Occidente ya no lidera. Sanciona. Y eso no es poder. Es miedo, afirma el académico Manuel González Villamil.
Por Manuel González Villamil.- El fin de una civilización no siempre llega con cañones ni con golpes de Estado. A veces llega disfrazado de eficiencia. De progreso. A veces se parece más a una transferencia de poder que nadie notó hasta que fue demasiado tarde. A un imperio que no cayó por invasión, sino por haber enseñado demasiado bien a quien quiso dominar.
Hoy, Occidente ya no exporta libertad: exporta sanciones. Y cuando eso no basta, corta suministros, excluye de sistemas financieros, bloquea plataformas, embarga tecnologías. El viejo centro del mundo —el que antes dictaba las reglas y ponía los límites— hoy reacciona con castigos en lugar de propuestas. Ya no lidera: controla. Ya no inspira: censura.
Ver también:
¿Occidente está en peligro?
Las Guerras de las tres esferas: Occidente, Oriente y el Metaverso
Lo que estamos viendo no es sólo un conflicto comercial. Es una guerra de civilizaciones en clave tecnológica. No por religiones ni razas, sino por quién define el orden. Y cuando una potencia emergente amenaza con desplazar a una potencia establecida, como escribió Tucídides —historiador griego que relató la Guerra del Peloponeso entre Atenas y Esparta— el conflicto se vuelve casi inevitable. No por estrategia. Por miedo.

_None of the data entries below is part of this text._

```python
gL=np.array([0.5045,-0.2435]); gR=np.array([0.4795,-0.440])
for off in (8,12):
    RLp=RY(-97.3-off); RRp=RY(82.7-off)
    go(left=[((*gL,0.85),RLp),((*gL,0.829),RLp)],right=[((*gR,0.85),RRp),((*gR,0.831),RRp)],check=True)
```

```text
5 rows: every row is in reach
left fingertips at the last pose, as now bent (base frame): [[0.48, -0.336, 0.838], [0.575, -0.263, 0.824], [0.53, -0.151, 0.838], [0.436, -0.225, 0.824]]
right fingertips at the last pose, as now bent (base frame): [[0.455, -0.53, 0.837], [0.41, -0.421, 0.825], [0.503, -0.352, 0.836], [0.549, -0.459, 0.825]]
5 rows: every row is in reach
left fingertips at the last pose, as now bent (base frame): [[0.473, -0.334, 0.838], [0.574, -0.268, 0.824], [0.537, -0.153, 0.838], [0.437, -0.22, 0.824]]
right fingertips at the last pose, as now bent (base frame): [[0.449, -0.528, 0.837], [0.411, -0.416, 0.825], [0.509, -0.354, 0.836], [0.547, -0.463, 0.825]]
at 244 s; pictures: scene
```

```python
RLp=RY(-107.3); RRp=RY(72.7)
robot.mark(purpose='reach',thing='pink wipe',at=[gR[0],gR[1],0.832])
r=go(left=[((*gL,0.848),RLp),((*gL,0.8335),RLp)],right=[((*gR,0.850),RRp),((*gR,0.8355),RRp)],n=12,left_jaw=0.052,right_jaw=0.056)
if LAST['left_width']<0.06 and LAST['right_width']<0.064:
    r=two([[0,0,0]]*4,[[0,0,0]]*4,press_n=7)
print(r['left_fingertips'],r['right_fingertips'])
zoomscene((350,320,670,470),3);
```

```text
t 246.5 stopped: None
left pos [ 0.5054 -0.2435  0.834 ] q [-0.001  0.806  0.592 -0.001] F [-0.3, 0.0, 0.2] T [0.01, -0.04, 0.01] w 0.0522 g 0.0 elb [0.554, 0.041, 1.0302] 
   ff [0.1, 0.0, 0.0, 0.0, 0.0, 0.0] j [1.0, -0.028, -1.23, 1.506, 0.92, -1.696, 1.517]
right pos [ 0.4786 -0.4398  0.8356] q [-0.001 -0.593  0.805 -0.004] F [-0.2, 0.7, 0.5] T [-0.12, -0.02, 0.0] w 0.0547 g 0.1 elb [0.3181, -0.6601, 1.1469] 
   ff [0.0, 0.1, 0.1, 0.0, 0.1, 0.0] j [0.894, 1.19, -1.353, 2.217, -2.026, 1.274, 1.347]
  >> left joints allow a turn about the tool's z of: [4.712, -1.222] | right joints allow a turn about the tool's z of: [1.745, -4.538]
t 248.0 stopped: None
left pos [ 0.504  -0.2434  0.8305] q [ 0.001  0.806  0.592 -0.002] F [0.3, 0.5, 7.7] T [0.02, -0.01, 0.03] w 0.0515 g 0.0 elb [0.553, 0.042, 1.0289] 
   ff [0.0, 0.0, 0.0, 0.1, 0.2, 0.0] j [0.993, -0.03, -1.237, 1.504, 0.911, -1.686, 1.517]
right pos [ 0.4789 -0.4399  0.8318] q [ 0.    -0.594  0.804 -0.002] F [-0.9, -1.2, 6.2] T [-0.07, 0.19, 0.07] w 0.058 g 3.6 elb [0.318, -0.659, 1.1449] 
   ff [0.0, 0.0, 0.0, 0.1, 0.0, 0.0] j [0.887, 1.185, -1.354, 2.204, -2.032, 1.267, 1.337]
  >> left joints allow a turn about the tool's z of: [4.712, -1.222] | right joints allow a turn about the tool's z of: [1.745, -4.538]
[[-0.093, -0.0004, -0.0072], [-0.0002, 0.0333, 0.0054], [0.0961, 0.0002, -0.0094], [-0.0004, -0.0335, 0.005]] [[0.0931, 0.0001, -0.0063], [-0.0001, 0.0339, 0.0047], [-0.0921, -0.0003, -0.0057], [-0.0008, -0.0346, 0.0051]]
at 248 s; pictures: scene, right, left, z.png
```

Ese miedo es el combustible de las sanciones. De los bloqueos. De la narrativa. Y ese miedo no es nuevo.
La historia es clara. Roma no soportó la existencia de Cartago. No porque Cartago fuera más poderosa, sino porque era una amenaza civilizatoria. Cartago dominaba el comercio, tenía una flota naval superior y una tecnología más avanzada. Y sin embargo, fue destruida. Porque Roma entendió que no podía convivir con otro centro de poder. Quemó la ciudad. Sembró sal. No por necesidad militar, sino por orgullo imperial.
Cartago fue vencida, pero Roma no lo hizo sola. Como advierte Eduardo Olier, fue una nave cartaginesa encallada —una trirreme, el barco de guerra más avanzado de la época— la que permitió a Roma copiar su diseño naval, adaptarlo y ganarle la guerra.
La trirreme era el dron de combate del mundo antiguo: veloz, precisa, con tres niveles de remeros y un espolón de bronce en la proa para embestir y hundir naves enemigas. La usaron griegos, cartagineses y romanos. Pero fue la copia del modelo enemigo lo que inclinó la balanza.
Hoy esa historia se repite, pero al revés.
Durante décadas, Occidente —en busca de eficiencia y rentabilidad— trasladó su aparato industrial a Oriente. Externalizó su músculo productivo, su conocimiento, su logística. Quiso abaratar. Y transfirió poder.
La trirreme moderna —la tecnología, la industria, los algoritmos— fue entregada a China.
Pero esta vez, el imitador no sólo copió: mejoró, diseñó, planificó y superó. De fábrica del mundo pasó a centro logístico, cerebro digital y potencia tecnológica.
No hace falta invadir si puedes desindustrializar a tu rival. No hace falta conquistar si puedes organizar la dependencia. La nueva hegemonía no llega con legiones: llega con semiconductores, acuerdos y satélites.
La guerra ya no se libra en campos de batalla, sino en líneas de código, rutas marítimas y cadenas de suministro.
Y mientras tanto, Occidente —ese imperio que juró defender la libertad— sanciona a países por elegir gobiernos incómodos. Destruye industrias rivales. Excluye tecnologías que no puede controlar. Habla de competencia, pero no la tolera. Habla de democracia, pero no acepta alternativas.
¿Es eso liderazgo? ¿O es miedo a ser superado?
Tal vez el problema no sea China, ni Rusia, ni India.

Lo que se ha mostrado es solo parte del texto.